MF :La plupart des organisations environnementales se concentrent sur la conservation, et elles considèrent les agriculteurs comme peut-être un obstacle agaçant à la réalisation de ces objectifs. Sont-ils mal avisés ?
RG :La majorité des gens qui travaillent dans ce domaine sont des écologistes, donc ils se concentrent principalement sur la déforestation, les incendies, etc. Bien sûr, je me soucie de ces choses aussi. Mais je ne vois vraiment pas comment nous pouvons résoudre le problème en disant simplement aux gens ce qu'ils ne peuvent pas faire si nous ne leur fournissons pas également des incitations pour les aider à changer leurs pratiques.
MF :Quelles sont les pratiques disponibles qui pourraient aider de manière réaliste les agriculteurs à augmenter leurs revenus tout en cultivant moins de terres ?
RG :Les agriculteurs pauvres ont besoin d'un moyen de passer de l'élevage bovin à la production de fruits et légumes, qui ont une plus grande valeur. Pour ce faire, vous avez besoin de l'intervention et de l'investissement du gouvernement. Il faut de meilleures routes pour que les gens puissent acheminer leurs produits vers les marchés à un coût raisonnablement peu élevé. Vous avez également besoin d'installations de réfrigération et de transformation pour transformer les cultures en quelque chose de moins périssable. L'Amérique est folle d'açai - ils en produisent beaucoup en Amazonie, mais la plupart ne sortent jamais de là.
MF :Donc, si le gouvernement intervenait et fournissait ces choses, vous pensez que les agriculteurs franchiraient le pas ?
RG :Il serait complètement irrationnel d'un point de vue purement économique pour un agriculteur d'investir dans un système de plus grande valeur, sans feu, comme la production de fruits, tant que ses voisins continuent à utiliser le feu pour gérer leur propriété. Ces incendies s'échappent souvent, il est donc trop risqué d'investir dans la modification de votre système. Ce qu'il faut, c'est un gros coup de pouce où vous essayez de changer le comportement de tout le monde en même temps. Cela n'a jamais été fait auparavant à grande échelle en Amazonie, mais je pense que c'est tout à fait possible. Nous avons vu combien de personnes ont dépensé de l'argent ces derniers temps, comme Leonardo DiCaprio qui a déclaré qu'il allait dépenser 5 millions de dollars pour lutter contre les incendies de forêt. Si ces 5 millions de dollars étaient consacrés à la transition des communautés vers des pratiques améliorées, cela créerait un changement significatif à long terme.

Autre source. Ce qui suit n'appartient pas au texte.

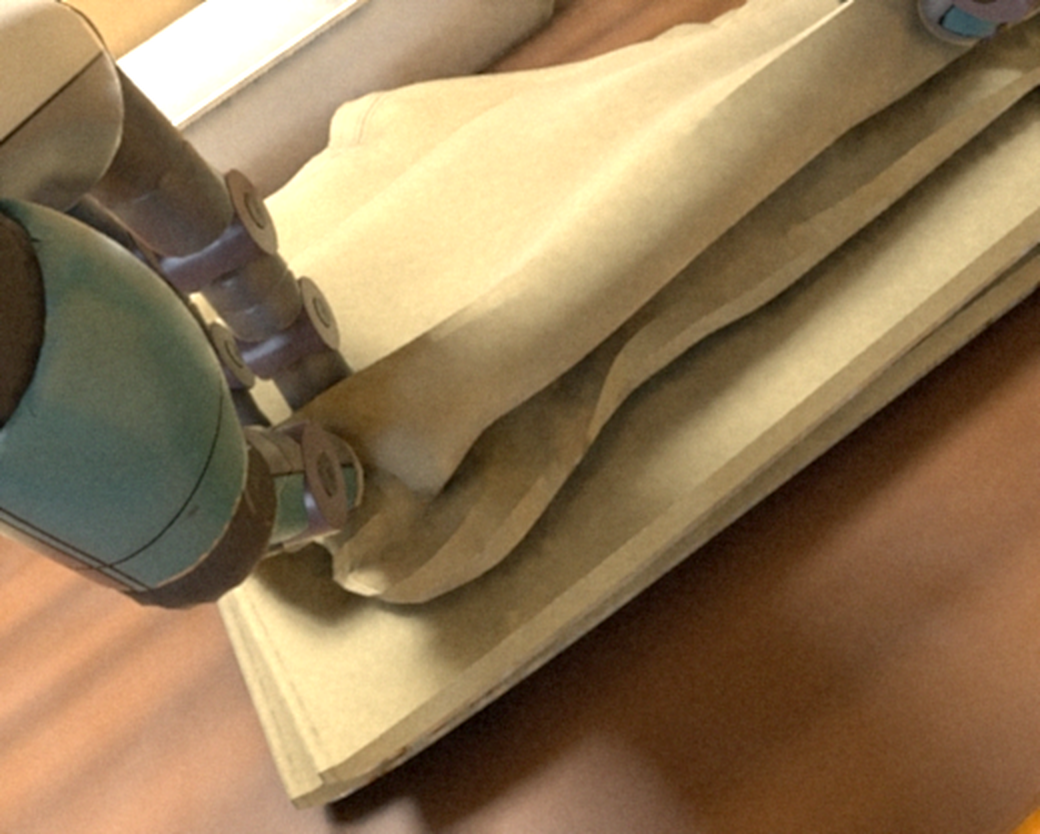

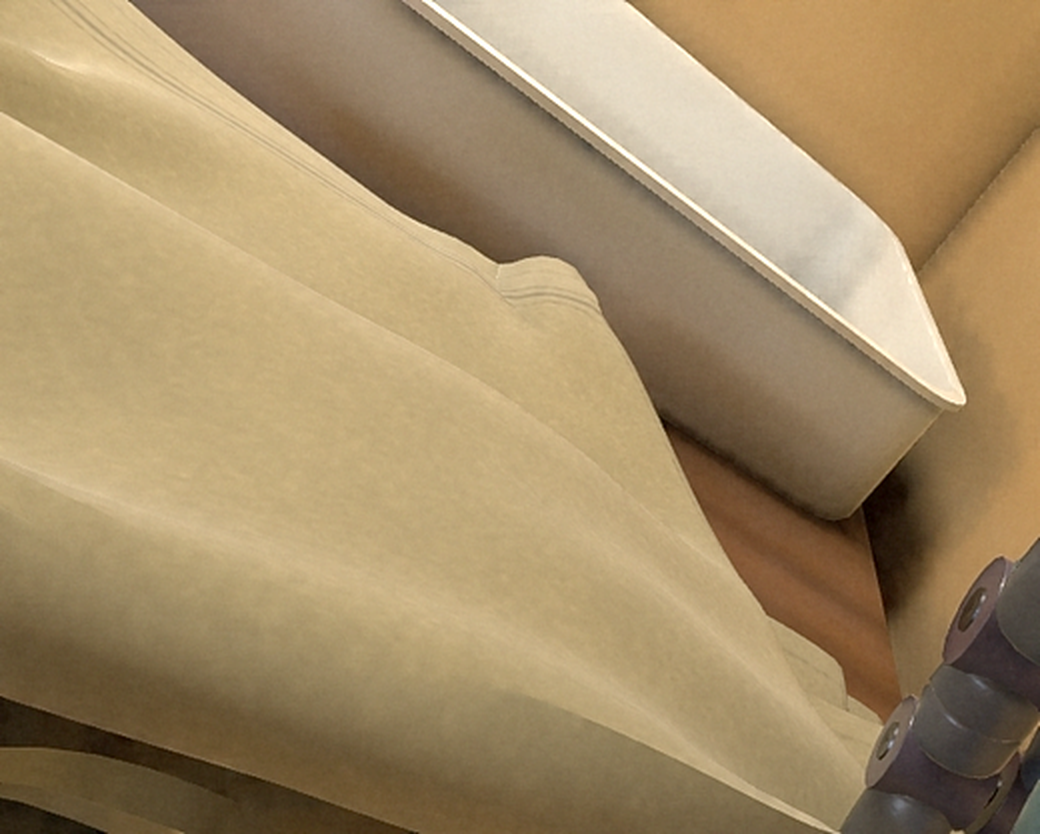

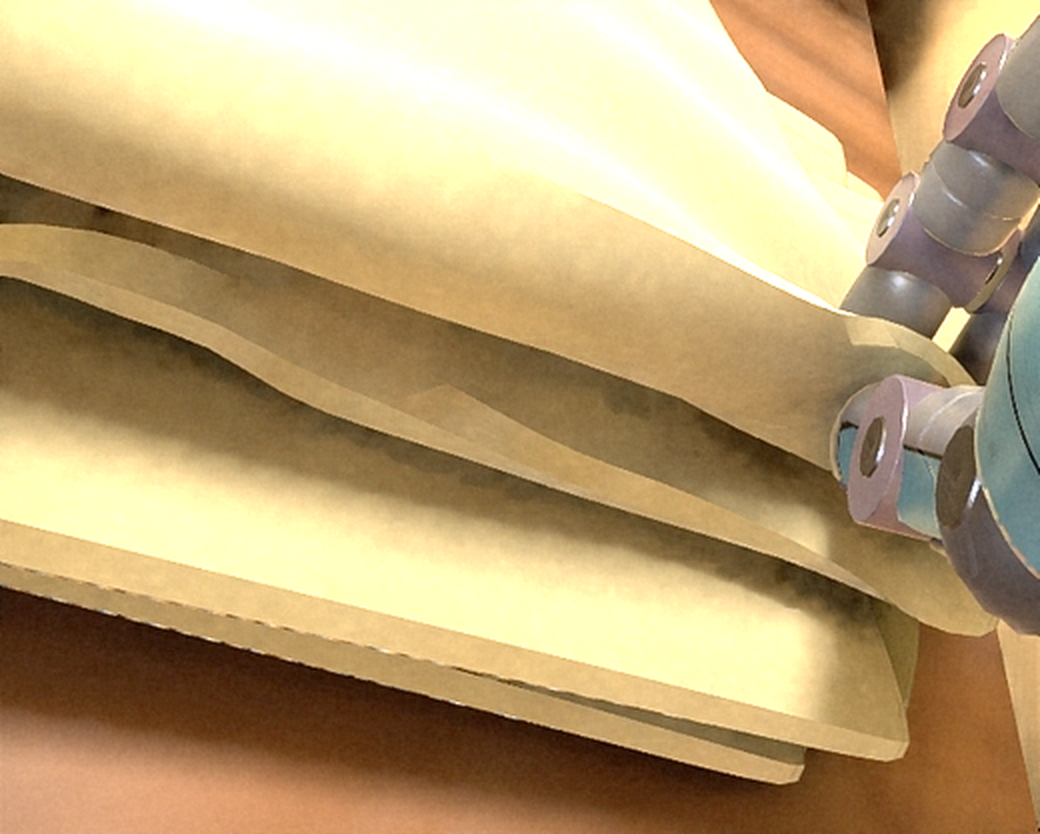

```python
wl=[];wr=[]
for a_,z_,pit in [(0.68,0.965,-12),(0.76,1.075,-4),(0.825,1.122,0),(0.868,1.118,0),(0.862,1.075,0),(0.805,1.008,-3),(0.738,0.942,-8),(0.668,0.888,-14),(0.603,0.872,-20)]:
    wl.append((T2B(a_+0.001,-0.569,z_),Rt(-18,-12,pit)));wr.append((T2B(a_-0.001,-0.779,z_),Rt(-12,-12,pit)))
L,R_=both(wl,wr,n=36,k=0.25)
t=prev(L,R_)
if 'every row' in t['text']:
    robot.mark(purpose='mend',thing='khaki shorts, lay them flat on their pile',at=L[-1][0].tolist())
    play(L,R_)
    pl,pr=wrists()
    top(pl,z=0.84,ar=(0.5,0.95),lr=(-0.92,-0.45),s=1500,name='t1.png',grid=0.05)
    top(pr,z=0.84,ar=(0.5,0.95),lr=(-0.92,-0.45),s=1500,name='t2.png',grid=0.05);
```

MF :Avez-vous vu des exemples à petite échelle de ces idées mises en pratique avec succès ?
RG :Il y a des exemples où vous avez des communautés indigènes qui produisent quelque chose d'assez bon comme les noix du Brésil ou l'açaï, et le gouvernement a travaillé avec elles pour améliorer le système et développer les marchés et les infrastructures pour cela. Il y a un projet super intéressant où les gens exploitent des hévéas indigènes - le gouvernement a mis en place une installation pour fabriquer des préservatifs avec.
MF :Voilà une idée originale !
RG :Les locaux obtiennent un très bon prix pour leur caoutchouc. Et le gouvernement y a vu une opportunité de résoudre un problème de santé publique en rendant les préservatifs plus largement disponibles dans la région.